Gran parte de las personas idealiza sus
relaciones y las asume como absolutas. En una era de libertades el amor
absoluto resulta enfermizo, y lo que otro interpreta como amor puede convertirse
con facilidad en ejercicio de sometimiento. Un hombre poco experimentado
difícilmente puede sobrellevar esta confrontación. Pocos logran asimilar lo
volátil del amor contemporáneo, lo efímeros que resultan nuestros sentimientos.
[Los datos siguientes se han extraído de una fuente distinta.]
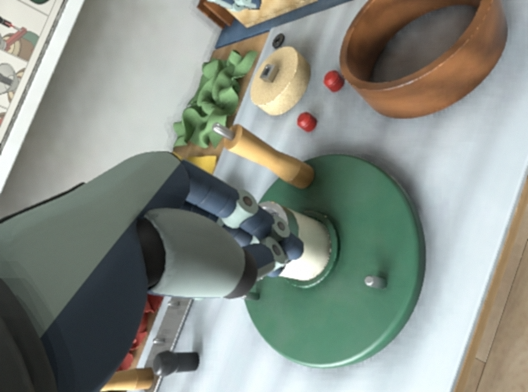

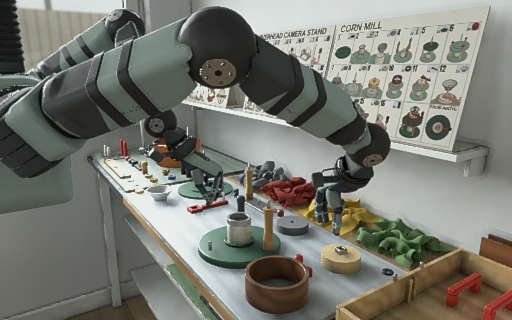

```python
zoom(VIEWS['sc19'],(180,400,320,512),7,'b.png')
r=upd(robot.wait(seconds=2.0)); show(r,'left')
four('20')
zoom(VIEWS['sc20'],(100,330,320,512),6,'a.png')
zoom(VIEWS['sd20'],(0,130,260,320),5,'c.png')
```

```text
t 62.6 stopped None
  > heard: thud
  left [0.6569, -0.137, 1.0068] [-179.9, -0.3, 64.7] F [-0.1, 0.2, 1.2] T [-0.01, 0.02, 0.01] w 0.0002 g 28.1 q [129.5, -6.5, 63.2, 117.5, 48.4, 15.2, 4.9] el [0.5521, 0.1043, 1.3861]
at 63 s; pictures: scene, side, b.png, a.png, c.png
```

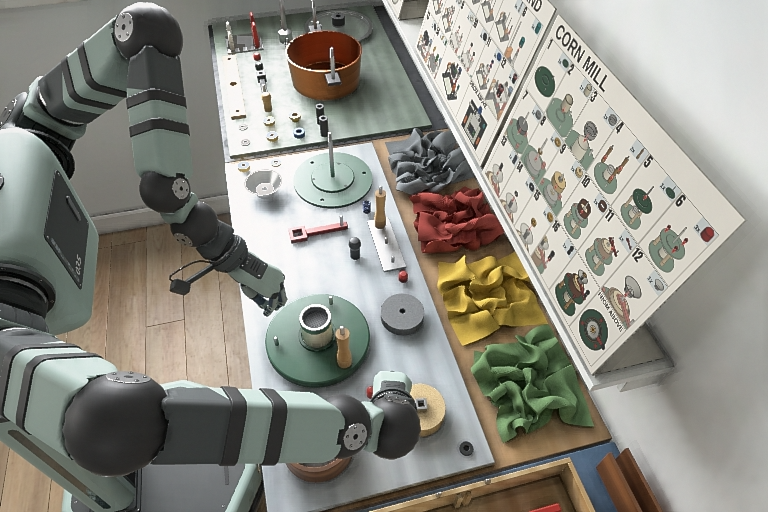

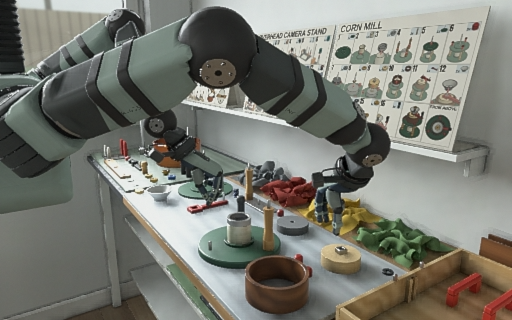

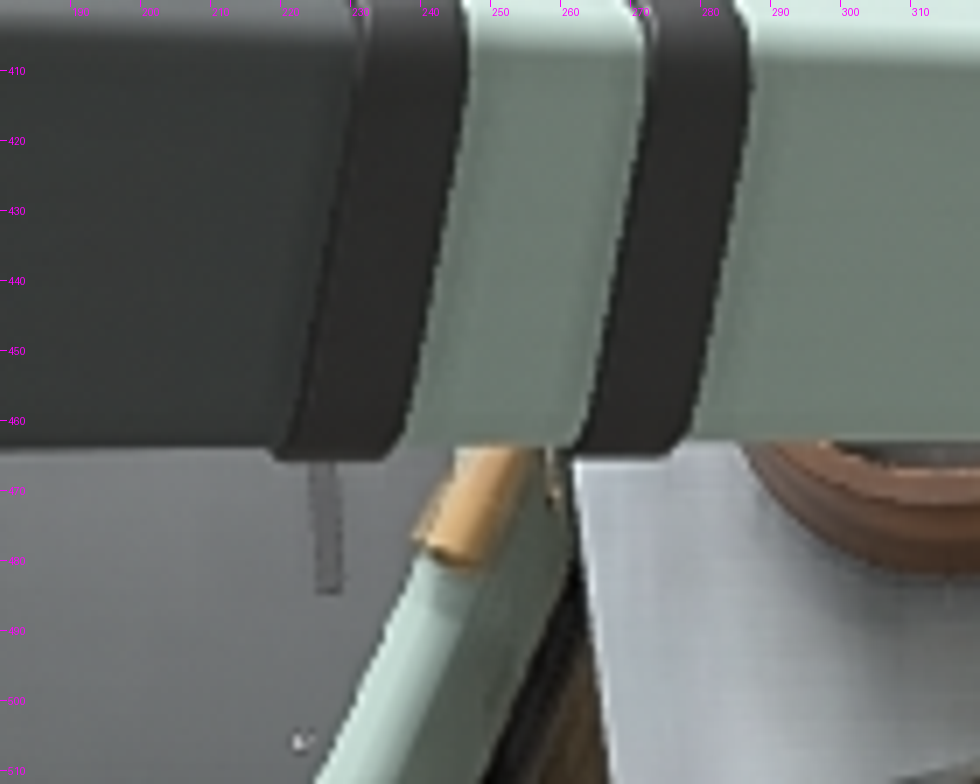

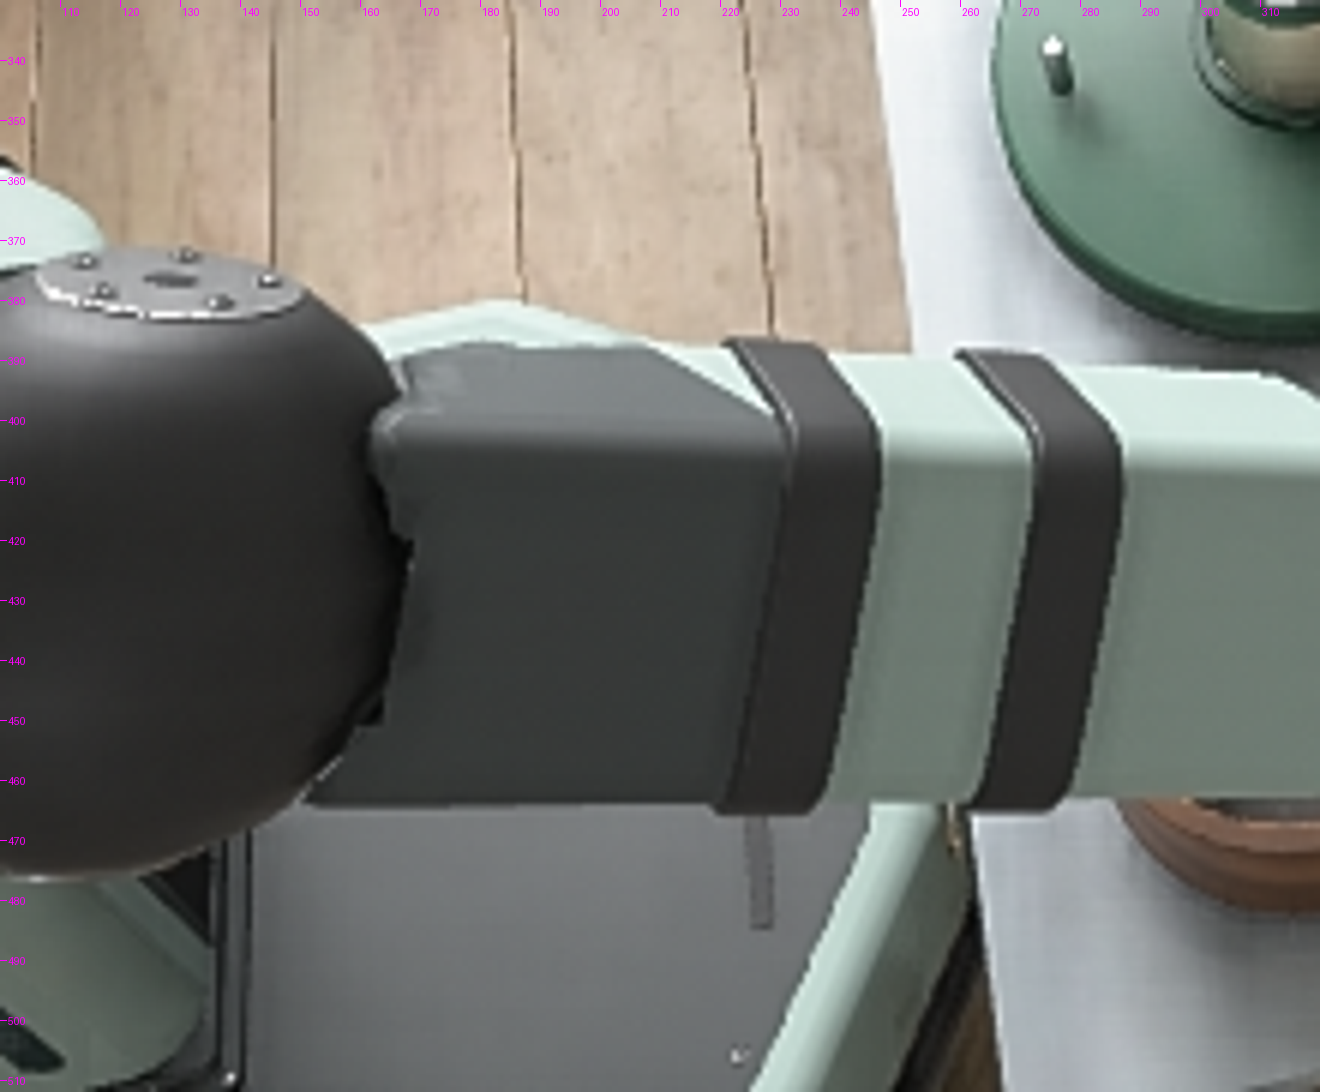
No podría insinuar, sin embargo, que no existan excepciones. Pero a la larga,
es posible que los hombres merezcan tanta consideración como las mujeres. Las
instituciones que nos definían como individuos válidos dentro de la sociedad se
están desvaneciendo. En los hombres la visión de la virilidad y la familia
hacen parte de su identidad, y no logran crear un imaginario de sí mismos sin
los valores reproductivos o económicos que hoy parecen débiles y devaluados. La
violencia no desaparecerá hasta que no logremos acostumbrarnos a la libertad
ajena. Para entonces otros significantes sobre los individuos dentro de la
sociedad deberán aparecer, algo que remedie la inutilidad de nuestros idilios,
que nos ayude a vivir pero que no sea tan estéril y frío como lo simplemente
económico. Una estética nueva que recree o construya un romanticismo nuevo, y
que no se alimente de nuestra individualidad hecha pedazos.